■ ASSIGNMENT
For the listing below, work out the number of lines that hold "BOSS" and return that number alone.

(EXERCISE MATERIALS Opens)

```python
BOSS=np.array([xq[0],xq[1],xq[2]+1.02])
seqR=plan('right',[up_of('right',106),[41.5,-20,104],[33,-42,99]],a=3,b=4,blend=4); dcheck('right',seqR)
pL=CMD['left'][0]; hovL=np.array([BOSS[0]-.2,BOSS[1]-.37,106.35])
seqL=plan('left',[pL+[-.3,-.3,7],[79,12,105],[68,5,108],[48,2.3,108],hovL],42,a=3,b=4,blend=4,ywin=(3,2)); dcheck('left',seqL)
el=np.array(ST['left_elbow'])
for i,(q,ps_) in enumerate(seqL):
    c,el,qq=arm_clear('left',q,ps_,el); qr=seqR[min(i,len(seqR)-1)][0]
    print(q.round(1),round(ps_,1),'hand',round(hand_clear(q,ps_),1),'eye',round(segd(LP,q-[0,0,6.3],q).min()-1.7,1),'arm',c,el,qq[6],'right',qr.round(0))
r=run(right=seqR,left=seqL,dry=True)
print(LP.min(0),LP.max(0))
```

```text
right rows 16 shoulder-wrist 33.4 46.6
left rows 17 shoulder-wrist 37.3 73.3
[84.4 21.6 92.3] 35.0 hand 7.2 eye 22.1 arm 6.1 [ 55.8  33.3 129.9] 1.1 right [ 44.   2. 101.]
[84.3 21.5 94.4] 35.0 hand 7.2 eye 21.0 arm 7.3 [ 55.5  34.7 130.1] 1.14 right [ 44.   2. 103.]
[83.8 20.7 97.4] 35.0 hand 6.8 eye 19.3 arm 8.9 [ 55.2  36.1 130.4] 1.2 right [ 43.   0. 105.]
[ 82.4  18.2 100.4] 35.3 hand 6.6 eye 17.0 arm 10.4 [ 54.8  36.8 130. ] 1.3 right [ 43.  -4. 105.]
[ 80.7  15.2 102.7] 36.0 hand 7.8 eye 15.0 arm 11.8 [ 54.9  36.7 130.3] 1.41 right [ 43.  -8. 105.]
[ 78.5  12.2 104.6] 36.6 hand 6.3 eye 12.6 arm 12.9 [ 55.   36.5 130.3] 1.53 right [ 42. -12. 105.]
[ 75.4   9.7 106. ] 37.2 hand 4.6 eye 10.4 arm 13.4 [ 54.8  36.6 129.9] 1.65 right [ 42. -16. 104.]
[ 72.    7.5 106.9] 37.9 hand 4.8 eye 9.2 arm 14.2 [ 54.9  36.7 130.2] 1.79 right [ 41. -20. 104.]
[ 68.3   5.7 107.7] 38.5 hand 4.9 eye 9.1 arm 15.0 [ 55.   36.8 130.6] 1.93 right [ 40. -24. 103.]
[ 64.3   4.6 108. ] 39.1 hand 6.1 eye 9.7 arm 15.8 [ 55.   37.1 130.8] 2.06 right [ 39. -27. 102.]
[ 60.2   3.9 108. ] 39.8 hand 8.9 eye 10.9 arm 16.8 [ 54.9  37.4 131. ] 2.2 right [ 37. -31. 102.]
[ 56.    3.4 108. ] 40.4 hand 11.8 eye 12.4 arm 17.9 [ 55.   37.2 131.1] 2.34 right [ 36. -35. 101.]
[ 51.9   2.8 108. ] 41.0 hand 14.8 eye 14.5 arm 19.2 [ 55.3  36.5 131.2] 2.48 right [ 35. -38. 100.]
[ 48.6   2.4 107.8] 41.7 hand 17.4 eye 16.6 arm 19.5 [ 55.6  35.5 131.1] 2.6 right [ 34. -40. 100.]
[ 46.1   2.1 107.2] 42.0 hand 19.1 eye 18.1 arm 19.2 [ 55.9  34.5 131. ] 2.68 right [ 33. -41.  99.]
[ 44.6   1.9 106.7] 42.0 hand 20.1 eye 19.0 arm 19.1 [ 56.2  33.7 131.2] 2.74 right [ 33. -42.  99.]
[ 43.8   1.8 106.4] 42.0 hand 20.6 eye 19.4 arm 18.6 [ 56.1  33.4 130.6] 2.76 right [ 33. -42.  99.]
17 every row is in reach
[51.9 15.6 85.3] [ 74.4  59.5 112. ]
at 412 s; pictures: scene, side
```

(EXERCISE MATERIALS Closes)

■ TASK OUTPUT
2